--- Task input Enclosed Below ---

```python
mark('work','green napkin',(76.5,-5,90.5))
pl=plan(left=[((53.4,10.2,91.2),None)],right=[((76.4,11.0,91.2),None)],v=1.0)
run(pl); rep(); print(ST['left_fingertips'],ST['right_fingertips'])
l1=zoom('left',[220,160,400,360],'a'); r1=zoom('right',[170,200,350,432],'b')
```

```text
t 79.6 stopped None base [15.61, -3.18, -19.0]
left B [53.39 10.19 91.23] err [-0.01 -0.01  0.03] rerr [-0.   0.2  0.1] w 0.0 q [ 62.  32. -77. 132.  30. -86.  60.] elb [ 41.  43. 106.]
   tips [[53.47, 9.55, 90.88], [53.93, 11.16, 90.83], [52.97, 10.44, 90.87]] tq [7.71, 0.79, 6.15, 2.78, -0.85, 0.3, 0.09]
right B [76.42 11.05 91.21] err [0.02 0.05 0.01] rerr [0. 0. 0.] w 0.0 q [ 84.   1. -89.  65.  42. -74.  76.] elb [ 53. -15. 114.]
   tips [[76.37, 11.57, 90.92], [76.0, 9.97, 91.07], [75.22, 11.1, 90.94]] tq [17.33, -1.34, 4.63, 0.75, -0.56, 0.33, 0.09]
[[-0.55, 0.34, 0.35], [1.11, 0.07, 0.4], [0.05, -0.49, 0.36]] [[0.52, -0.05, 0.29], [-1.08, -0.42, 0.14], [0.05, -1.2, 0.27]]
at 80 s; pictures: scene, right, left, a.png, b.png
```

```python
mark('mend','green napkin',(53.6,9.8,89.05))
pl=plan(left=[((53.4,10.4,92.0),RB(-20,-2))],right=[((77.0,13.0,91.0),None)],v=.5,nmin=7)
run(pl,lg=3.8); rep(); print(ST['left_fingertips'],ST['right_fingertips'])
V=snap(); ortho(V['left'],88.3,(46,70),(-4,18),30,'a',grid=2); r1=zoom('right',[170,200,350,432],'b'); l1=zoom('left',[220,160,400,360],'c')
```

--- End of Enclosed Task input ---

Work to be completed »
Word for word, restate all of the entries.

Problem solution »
```python
mark('work','green napkin',(76.5,-5,90.5))
pl=plan(left=[((53.4,10.2,91.2),None)],right=[((76.4,11.0,91.2),None)],v=1.0)
run(pl); rep(); print(ST['left_fingertips'],ST['right_fingertips'])
l1=zoom('left',[220,160,400,360],'a'); r1=zoom('right',[170,200,350,432],'b')
```

```text
t 79.6 stopped None base [15.61, -3.18, -19.0]
left B [53.39 10.19 91.23] err [-0.01 -0.01  0.03] rerr [-0.   0.2  0.1] w 0.0 q [ 62.  32. -77. 132.  30. -86.  60.] elb [ 41.  43. 106.]
   tips [[53.47, 9.55, 90.88], [53.93, 11.16, 90.83], [52.97, 10.44, 90.87]] tq [7.71, 0.79, 6.15, 2.78, -0.85, 0.3, 0.09]
right B [76.42 11.05 91.21] err [0.02 0.05 0.01] rerr [0. 0. 0.] w 0.0 q [ 84.   1. -89.  65.  42. -74.  76.] elb [ 53. -15. 114.]
   tips [[76.37, 11.57, 90.92], [76.0, 9.97, 91.07], [75.22, 11.1, 90.94]] tq [17.33, -1.34, 4.63, 0.75, -0.56, 0.33, 0.09]
[[-0.55, 0.34, 0.35], [1.11, 0.07, 0.4], [0.05, -0.49, 0.36]] [[0.52, -0.05, 0.29], [-1.08, -0.42, 0.14], [0.05, -1.2, 0.27]]
at 80 s; pictures: scene, right, left, a.png, b.png
```

```python
mark('mend','green napkin',(53.6,9.8,89.05))
pl=plan(left=[((53.4,10.4,92.0),RB(-20,-2))],right=[((77.0,13.0,91.0),None)],v=.5,nmin=7)
run(pl,lg=3.8); rep(); print(ST['left_fingertips'],ST['right_fingertips'])
V=snap(); ortho(V['left'],88.3,(46,70),(-4,18),30,'a',grid=2); r1=zoom('right',[170,200,350,432],'b'); l1=zoom('left',[220,160,400,360],'c')
```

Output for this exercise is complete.